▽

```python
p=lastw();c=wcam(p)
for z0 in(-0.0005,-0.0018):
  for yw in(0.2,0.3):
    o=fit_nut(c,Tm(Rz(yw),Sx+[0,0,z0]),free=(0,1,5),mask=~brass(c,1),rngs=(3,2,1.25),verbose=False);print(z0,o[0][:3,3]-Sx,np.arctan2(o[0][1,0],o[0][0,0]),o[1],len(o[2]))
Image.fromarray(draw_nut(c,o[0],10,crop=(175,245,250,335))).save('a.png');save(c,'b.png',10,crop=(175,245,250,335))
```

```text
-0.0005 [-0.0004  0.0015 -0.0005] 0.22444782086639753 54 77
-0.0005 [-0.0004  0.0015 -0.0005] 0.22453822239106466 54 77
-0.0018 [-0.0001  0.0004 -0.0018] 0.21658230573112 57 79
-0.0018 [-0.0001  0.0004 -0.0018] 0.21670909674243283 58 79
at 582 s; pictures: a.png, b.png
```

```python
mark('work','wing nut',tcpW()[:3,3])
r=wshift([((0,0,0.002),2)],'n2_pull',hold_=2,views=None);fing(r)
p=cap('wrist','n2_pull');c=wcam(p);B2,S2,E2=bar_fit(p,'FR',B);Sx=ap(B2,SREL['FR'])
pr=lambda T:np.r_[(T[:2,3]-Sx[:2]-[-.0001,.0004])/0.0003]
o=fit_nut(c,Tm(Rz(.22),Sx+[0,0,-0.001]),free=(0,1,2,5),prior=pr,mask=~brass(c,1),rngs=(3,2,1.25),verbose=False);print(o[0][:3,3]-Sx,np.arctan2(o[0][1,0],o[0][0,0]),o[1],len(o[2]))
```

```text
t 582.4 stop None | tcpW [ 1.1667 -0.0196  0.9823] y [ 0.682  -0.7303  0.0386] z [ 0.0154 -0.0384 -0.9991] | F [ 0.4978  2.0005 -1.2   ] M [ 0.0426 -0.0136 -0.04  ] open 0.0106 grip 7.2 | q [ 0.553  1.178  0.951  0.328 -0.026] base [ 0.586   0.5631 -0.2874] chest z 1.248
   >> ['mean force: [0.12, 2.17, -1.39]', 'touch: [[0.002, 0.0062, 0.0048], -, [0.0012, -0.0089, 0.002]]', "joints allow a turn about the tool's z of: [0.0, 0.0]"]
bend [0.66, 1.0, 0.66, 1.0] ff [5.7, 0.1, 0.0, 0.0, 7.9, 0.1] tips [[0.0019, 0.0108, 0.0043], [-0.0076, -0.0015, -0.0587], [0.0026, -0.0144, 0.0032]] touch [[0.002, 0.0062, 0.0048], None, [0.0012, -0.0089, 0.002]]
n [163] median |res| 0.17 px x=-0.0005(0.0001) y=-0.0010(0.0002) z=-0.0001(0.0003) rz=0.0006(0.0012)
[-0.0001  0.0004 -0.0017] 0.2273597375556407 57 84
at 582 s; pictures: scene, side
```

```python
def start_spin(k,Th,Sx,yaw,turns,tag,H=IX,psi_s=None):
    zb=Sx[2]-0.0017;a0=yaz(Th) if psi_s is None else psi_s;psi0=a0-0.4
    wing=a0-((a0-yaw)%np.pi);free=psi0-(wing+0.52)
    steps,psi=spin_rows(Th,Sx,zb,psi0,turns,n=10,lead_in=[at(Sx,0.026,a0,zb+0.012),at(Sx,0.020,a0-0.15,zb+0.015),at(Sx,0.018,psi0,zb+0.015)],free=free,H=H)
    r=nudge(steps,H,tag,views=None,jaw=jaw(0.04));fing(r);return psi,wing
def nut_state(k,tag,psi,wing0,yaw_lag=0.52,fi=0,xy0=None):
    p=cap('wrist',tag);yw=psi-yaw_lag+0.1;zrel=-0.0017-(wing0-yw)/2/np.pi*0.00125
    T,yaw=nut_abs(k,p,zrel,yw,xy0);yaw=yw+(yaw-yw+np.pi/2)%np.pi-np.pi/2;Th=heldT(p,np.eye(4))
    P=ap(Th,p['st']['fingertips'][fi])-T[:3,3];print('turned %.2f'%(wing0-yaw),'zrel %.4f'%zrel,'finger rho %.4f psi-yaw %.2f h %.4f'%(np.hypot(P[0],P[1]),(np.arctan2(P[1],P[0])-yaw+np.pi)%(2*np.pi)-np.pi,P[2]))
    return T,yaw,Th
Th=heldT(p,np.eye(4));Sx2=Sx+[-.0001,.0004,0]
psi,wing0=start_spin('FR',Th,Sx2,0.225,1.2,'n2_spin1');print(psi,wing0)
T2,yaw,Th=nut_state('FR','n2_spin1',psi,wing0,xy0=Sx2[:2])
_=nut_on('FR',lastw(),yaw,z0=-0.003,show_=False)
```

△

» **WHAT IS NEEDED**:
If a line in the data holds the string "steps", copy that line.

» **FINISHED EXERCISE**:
    steps,psi=spin_rows(Th,Sx,zb,psi0,turns,n=10,lead_in=[at(Sx,0.026,a0,zb+0.012),at(Sx,0.020,a0-0.15,zb+0.015),at(Sx,0.018,psi0,zb+0.015)],free=free,H=H)
    r=nudge(steps,H,tag,views=None,jaw=jaw(0.04));fing(r);return psi,wing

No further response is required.